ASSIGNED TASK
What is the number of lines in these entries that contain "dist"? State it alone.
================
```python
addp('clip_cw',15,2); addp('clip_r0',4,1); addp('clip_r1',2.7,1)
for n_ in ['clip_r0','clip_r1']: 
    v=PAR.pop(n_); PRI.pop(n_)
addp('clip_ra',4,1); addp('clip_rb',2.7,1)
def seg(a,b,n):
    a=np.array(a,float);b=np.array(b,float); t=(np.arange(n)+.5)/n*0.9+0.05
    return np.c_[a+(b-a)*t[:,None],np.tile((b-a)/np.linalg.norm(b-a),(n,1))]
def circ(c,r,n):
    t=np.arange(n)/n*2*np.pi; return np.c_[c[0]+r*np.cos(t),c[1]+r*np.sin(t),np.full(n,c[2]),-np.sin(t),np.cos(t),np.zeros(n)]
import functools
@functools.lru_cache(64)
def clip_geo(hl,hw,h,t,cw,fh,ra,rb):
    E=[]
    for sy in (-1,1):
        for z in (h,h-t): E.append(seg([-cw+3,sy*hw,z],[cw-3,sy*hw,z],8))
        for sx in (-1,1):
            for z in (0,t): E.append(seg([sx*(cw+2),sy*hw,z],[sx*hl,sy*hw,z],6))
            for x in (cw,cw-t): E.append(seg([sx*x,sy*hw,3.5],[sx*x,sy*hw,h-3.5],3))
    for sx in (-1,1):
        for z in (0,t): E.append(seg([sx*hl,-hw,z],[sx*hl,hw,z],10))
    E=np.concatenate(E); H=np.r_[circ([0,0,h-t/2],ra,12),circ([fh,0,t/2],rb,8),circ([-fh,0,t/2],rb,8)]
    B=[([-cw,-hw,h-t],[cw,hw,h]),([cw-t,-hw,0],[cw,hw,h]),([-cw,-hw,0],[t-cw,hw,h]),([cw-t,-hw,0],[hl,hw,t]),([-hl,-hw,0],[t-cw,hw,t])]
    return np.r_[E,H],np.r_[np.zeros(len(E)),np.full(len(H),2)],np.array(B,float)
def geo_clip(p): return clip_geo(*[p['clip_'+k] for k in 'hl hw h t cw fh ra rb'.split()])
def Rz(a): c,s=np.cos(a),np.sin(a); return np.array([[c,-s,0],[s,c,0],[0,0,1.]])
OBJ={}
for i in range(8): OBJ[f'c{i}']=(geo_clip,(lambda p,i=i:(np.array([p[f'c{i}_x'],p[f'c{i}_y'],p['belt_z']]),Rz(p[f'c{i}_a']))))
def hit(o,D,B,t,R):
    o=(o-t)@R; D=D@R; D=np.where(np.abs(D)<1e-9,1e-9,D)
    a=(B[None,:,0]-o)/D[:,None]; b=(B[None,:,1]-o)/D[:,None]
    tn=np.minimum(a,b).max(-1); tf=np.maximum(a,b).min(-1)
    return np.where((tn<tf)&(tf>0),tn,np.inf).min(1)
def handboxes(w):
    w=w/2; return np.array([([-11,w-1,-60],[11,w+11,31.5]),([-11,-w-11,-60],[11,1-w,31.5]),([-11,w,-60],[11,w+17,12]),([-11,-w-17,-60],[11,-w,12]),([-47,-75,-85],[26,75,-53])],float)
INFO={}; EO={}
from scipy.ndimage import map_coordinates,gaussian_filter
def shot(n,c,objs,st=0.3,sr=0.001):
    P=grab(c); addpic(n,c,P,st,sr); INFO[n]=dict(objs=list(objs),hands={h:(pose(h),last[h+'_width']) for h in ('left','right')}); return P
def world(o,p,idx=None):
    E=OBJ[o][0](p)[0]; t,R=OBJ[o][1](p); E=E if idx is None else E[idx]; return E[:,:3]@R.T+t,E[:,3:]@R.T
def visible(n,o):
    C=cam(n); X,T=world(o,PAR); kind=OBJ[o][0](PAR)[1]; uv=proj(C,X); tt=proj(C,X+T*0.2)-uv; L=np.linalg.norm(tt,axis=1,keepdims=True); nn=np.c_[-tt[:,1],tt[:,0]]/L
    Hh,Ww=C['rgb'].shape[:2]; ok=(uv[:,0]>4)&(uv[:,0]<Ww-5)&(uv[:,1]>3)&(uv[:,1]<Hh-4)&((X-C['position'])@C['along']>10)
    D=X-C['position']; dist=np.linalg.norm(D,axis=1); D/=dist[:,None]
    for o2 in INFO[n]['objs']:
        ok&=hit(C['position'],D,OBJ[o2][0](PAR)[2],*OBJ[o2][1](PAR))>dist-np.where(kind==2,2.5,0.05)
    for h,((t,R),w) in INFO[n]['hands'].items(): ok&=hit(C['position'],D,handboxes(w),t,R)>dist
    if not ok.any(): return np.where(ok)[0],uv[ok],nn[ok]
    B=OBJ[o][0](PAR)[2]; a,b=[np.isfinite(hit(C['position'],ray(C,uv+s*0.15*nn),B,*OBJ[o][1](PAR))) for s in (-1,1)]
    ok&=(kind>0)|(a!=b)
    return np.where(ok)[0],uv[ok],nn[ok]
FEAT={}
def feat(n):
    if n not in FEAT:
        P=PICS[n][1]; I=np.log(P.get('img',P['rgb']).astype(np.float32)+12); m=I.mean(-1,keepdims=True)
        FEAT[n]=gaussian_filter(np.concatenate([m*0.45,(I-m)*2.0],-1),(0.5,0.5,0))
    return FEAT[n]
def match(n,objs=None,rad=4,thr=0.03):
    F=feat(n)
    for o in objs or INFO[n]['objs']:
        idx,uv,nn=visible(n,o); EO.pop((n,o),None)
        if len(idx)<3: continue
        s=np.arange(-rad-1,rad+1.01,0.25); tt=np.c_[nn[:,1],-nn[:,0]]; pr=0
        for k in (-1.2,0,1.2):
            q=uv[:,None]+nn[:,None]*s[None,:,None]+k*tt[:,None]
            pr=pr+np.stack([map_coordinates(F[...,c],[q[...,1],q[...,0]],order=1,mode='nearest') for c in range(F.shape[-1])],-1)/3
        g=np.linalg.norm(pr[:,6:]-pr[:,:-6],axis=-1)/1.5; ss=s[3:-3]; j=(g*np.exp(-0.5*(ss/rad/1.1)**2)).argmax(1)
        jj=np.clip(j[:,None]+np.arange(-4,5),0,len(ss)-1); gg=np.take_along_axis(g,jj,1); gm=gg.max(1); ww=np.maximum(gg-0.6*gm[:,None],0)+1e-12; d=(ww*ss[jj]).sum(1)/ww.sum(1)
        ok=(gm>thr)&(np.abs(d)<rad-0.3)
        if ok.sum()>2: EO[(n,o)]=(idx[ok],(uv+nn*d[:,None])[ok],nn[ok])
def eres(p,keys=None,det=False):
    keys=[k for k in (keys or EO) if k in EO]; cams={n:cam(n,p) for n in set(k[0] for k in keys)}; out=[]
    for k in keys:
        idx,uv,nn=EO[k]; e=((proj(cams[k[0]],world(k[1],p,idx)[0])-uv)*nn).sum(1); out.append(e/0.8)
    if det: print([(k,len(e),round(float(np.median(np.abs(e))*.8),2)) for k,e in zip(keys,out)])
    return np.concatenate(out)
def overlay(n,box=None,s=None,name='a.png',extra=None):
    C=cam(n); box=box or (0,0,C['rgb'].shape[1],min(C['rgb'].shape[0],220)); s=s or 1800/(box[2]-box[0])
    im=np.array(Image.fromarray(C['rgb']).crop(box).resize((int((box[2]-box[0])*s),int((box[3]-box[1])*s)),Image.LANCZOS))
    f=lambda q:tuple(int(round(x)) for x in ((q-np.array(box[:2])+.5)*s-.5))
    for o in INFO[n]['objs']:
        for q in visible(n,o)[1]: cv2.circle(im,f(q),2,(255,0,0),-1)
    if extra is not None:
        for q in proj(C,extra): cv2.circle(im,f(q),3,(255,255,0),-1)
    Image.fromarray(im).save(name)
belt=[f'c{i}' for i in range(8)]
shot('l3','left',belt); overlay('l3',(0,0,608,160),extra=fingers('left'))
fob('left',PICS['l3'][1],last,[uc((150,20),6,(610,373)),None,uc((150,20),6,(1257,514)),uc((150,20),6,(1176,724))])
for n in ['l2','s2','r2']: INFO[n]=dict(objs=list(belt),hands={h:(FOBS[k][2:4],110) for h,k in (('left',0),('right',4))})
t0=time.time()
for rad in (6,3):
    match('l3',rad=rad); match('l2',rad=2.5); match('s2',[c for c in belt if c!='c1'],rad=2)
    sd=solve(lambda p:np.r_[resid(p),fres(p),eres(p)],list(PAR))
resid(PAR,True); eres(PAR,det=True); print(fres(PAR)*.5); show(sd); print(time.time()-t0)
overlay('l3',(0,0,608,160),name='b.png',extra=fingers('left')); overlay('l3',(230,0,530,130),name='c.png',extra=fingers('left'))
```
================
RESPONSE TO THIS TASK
3